REPLIKNEWS, MAKASSAR - Reklamasi pesisir Makassar dan pulau sekitarnya terus berlanjut, diketahui pada tahun 2014 yang lalu, reklamasi yang dipaksakan telah menyebabkan terjadinya pelanggaran hak asasi manusia berupa penggusuran terhadap 43 kepala keluarga nelayan dan perempuan atas pembangunan Center Point Of Indonesia (CPI) diwilayah tangkap nelayan dan perempuan serta berbagai peralatan melaut seperti jaring dan rumpon ikut tertimbun menjadi daratan baru.
Dikatakan Ady Anugrah Pratama selaku Pendamping hukum warga Lae Lae mengatakan bahwa rencana reklamasi kembali menarget Pulau Lae-Lae, pulau kecil yang dihuni sekitar 2000 ribu jiwa juga terancam dengan adanya rencana reklamasi yang dilakukan sebagai lahan pengganti kekurangan yang sebelumnya telah disepakati antara Pemerintah Provinsi Sulawesi Selatan dan Pengembang CPI.

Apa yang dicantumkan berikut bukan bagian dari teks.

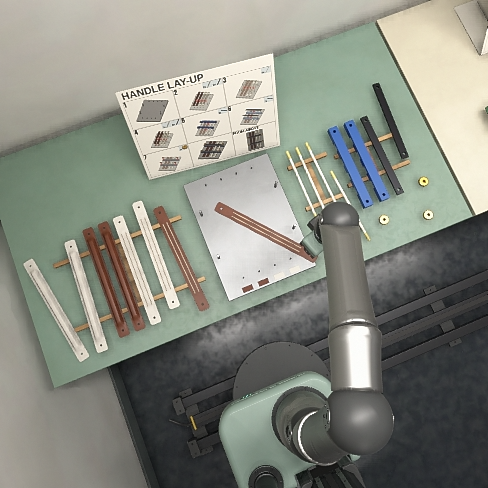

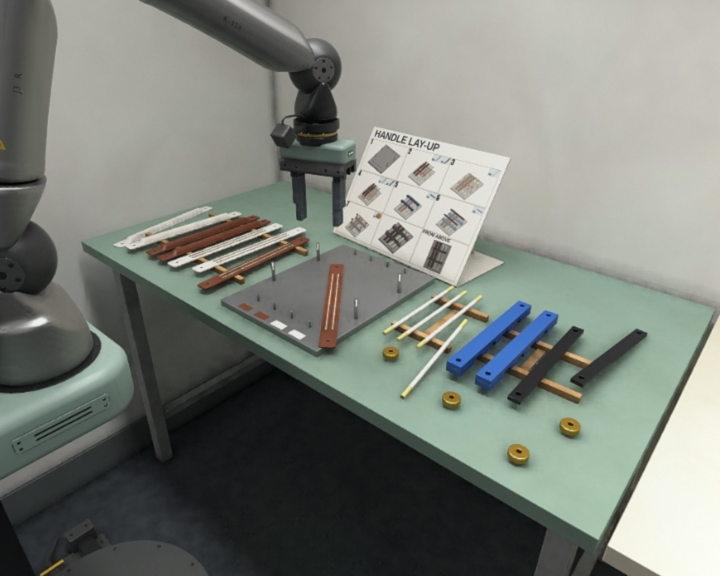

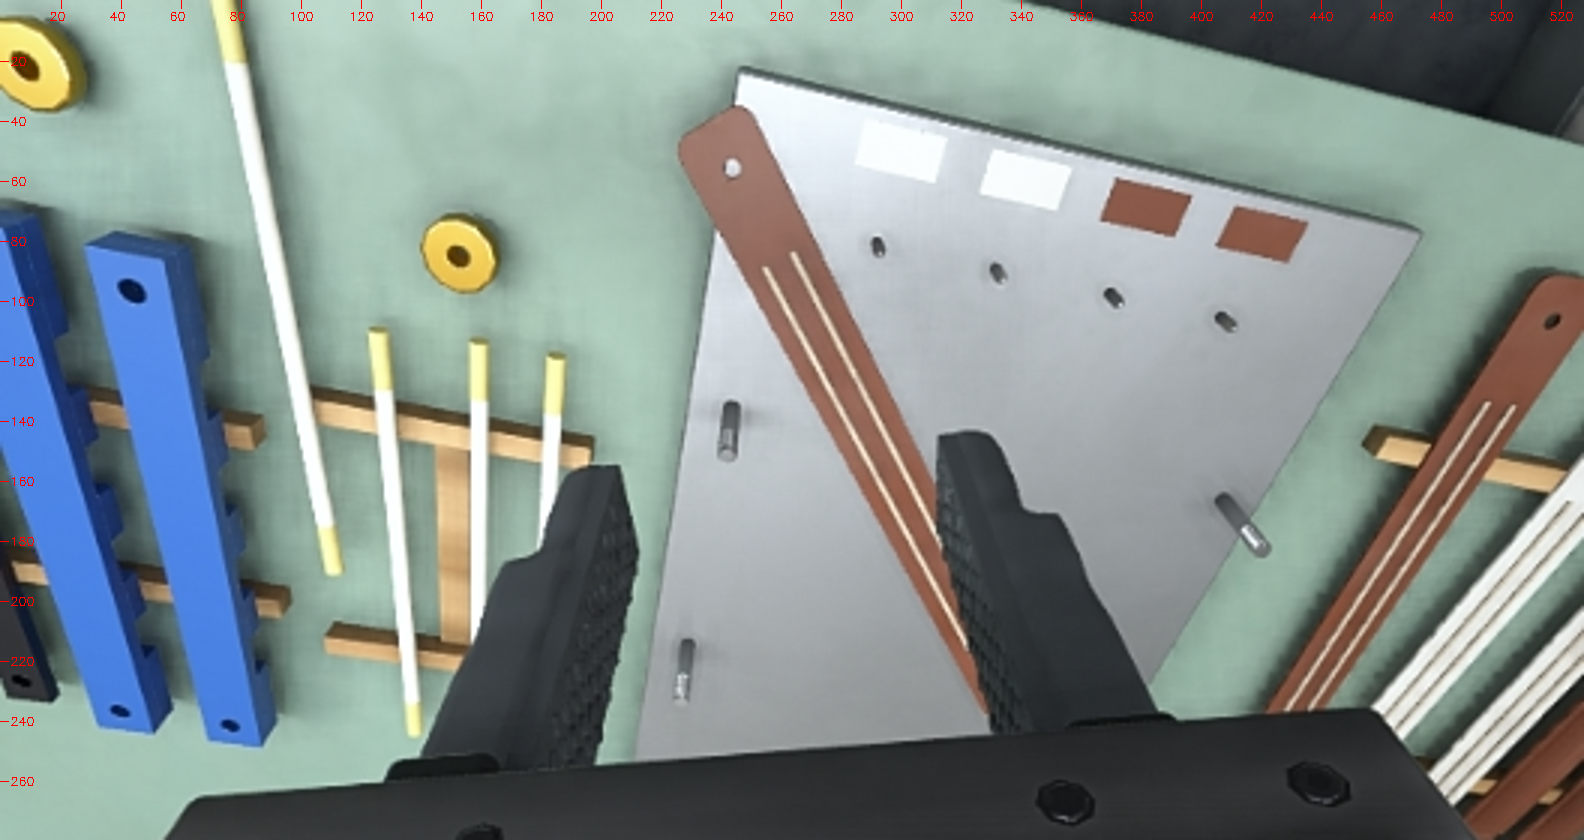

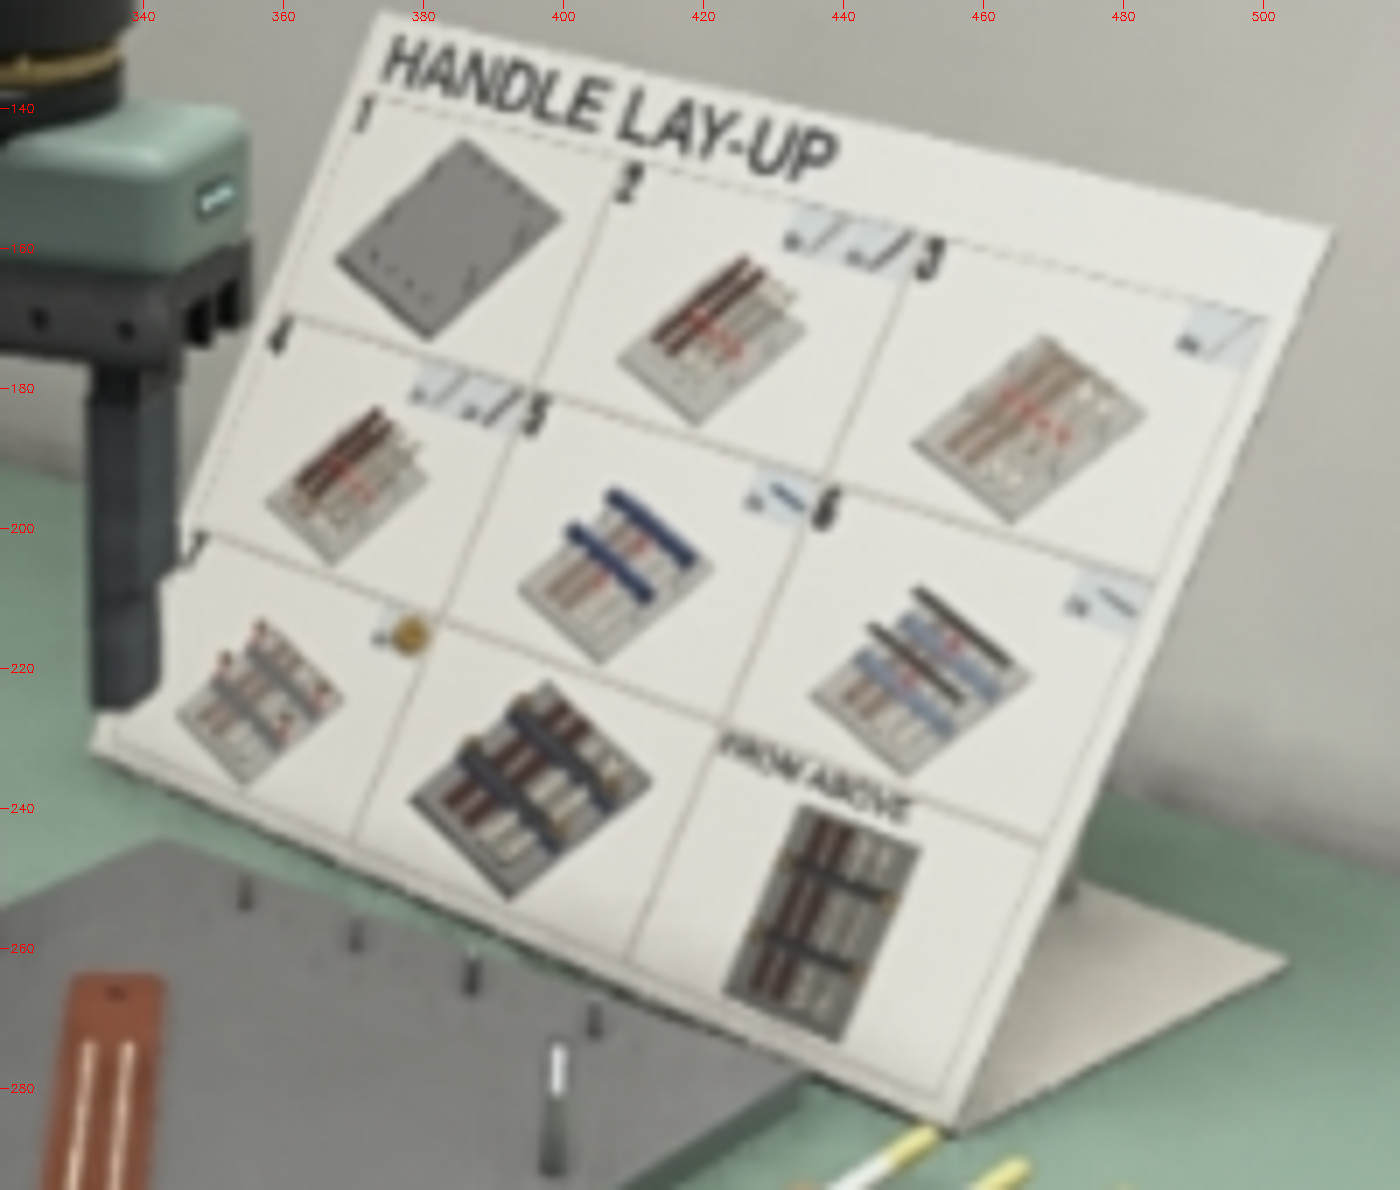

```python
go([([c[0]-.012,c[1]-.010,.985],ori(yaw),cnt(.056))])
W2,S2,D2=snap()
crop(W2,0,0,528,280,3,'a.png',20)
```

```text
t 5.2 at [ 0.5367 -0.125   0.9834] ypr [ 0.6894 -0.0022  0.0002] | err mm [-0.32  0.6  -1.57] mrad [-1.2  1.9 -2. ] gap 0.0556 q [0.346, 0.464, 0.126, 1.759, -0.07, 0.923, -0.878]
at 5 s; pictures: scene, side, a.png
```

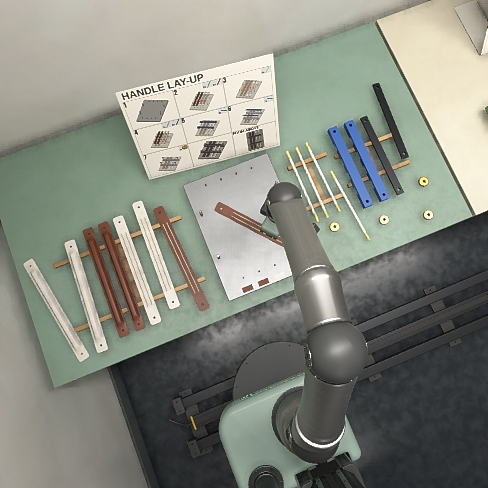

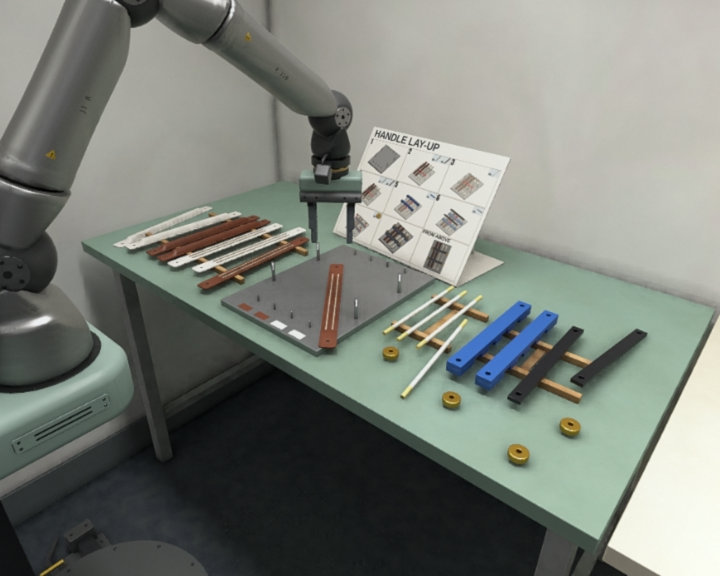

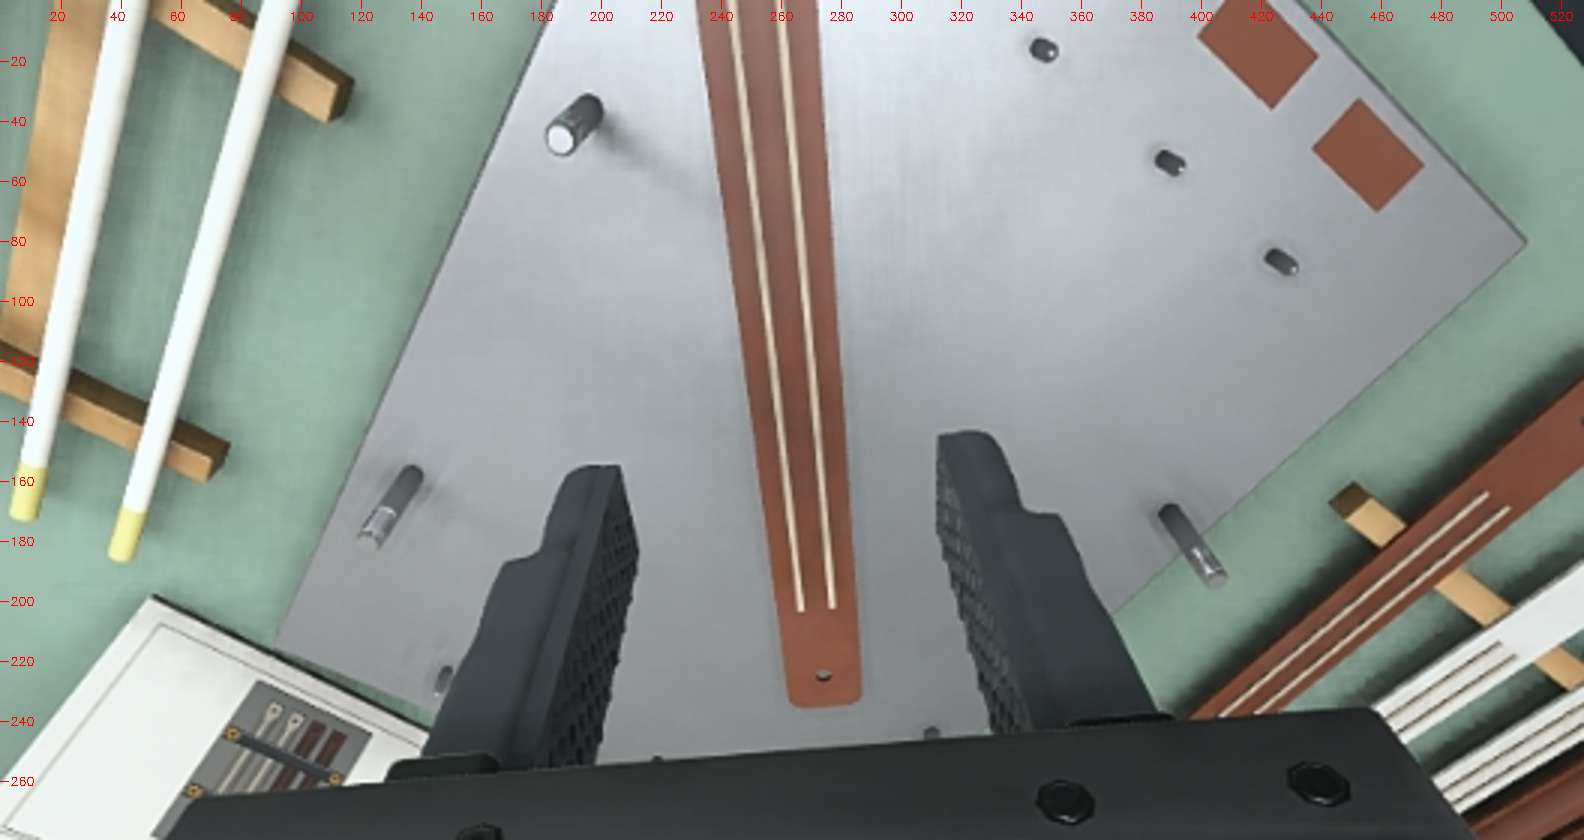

"Pemerintah Provinsi Sulawesi Selatan sekali lagi berencana melakukan reklamasi yang berpotensi melanggar hak ruang penghidupan nelayan dan perempuan, Hal tersebut berdasarkan surat edaran Sekretariat Daerah (Sekda) Provinsi Sulawesi Selatan dengan Nomor. 180/1428/B.Hukum, perihal reklamasi di sekitar Pulau Lae-Lae dengan luas mencapai 12,11 ha. dengan mempercayakan perusahaan PT. Yasmin Bumi Asri untuk kembali menjadi kontraktor dalam perluasan daratan baru Pulau Lae-Lae dengan cara reklamasi laut", terang Ady Nugraha Pratama kepada REPLIKNEWS, Minggu (5/3/2023).
"Seharusnya, pembagian lahan diambil di areal reklamasi CPI, bukan dengan malah mereklamasi sebelah barat Pulau Lae Lae, yang sejak lama merupakan ruang penghidupan masyarakat", lanjutnya.
Masyarakat Lea-Lea menganggap Praktek reklamasi yang selama ini dilaksanakan pemerintah dan pihak swasta, menggunakan areal publik (common) demi kepentingan bisnis (privatisasi) yang mengorbankan kepentingan masyarakat serta menunjukkan Pemerintah seperti tunduk pada kuasa bisnis.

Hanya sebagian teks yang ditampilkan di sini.